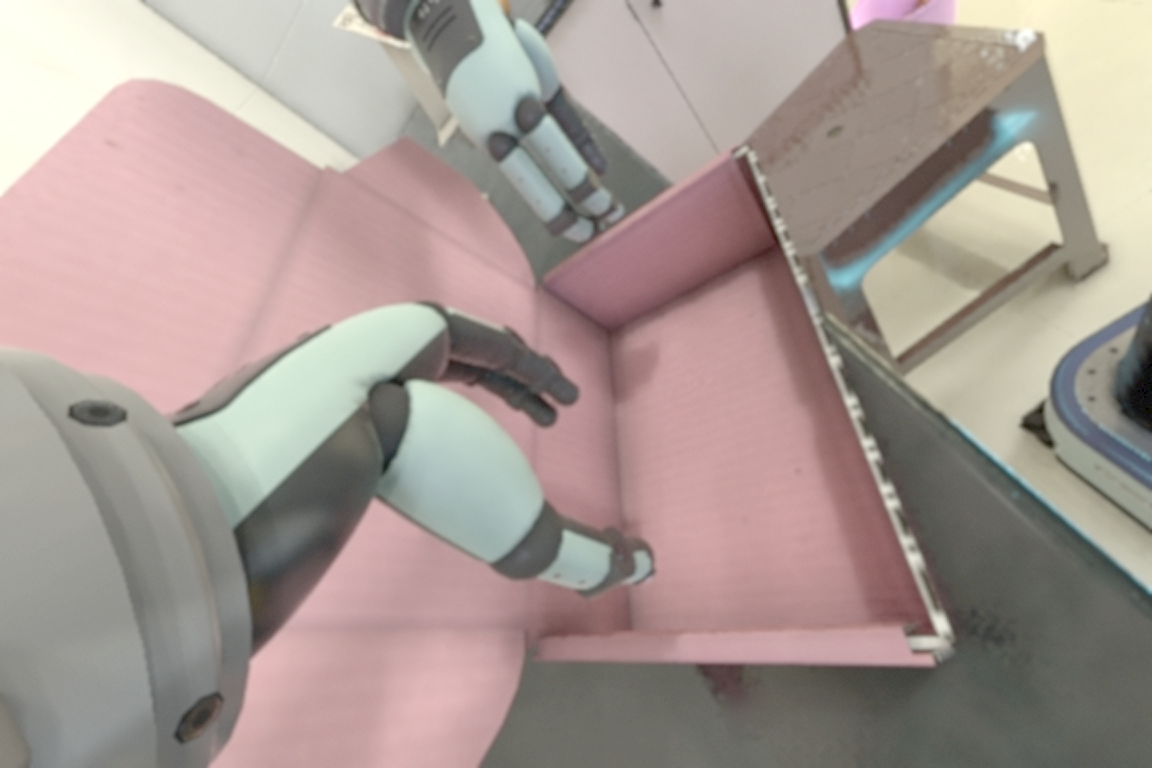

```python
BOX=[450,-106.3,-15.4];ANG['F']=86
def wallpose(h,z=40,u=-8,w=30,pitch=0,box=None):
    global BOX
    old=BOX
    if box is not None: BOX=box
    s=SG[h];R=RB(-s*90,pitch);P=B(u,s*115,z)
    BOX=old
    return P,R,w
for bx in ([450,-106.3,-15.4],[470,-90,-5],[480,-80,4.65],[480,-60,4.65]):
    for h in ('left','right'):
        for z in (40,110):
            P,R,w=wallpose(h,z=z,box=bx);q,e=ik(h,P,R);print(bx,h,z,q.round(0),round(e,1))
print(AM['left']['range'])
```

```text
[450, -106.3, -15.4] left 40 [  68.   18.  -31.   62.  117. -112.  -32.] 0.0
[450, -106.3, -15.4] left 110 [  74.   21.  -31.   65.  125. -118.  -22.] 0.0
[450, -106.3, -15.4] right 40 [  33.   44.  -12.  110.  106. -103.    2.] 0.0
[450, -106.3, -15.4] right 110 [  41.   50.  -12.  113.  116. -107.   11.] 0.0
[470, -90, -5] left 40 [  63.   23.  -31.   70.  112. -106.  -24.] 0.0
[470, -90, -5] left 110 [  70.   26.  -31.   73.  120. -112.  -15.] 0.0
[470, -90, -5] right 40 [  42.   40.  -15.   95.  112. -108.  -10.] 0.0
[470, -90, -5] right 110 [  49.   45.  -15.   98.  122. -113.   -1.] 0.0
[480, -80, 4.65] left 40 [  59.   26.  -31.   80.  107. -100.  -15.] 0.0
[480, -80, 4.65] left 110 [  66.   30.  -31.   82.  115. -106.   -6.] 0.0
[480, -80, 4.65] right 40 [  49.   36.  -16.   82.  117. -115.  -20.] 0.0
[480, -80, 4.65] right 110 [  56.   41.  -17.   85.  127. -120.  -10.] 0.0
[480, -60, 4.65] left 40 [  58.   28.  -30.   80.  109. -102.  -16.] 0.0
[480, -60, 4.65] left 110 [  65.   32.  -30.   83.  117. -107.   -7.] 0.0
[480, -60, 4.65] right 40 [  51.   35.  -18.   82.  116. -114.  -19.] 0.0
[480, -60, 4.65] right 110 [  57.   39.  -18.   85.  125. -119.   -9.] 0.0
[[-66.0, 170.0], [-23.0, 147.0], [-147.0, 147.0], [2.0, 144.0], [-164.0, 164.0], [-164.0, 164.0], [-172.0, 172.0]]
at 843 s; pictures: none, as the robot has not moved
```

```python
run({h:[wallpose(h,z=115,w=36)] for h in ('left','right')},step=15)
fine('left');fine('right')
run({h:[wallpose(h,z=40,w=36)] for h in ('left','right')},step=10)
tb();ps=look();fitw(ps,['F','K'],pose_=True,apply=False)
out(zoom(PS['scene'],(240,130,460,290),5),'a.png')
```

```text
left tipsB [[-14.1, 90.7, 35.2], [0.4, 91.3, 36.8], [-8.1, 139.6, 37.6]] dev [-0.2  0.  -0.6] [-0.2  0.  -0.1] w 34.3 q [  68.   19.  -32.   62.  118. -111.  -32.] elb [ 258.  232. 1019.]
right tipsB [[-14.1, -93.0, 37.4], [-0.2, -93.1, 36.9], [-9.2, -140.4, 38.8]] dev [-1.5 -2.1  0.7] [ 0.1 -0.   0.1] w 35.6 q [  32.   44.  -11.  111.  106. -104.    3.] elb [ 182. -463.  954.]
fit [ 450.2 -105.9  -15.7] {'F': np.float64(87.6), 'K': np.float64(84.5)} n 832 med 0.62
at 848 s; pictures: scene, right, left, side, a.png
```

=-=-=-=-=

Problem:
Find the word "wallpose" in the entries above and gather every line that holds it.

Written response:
def wallpose(h,z=40,u=-8,w=30,pitch=0,box=None):
            P,R,w=wallpose(h,z=z,box=bx);q,e=ik(h,P,R);print(bx,h,z,q.round(0),round(e,1))
run({h:[wallpose(h,z=115,w=36)] for h in ('left','right')},step=15)
run({h:[wallpose(h,z=40,w=36)] for h in ('left','right')},step=10)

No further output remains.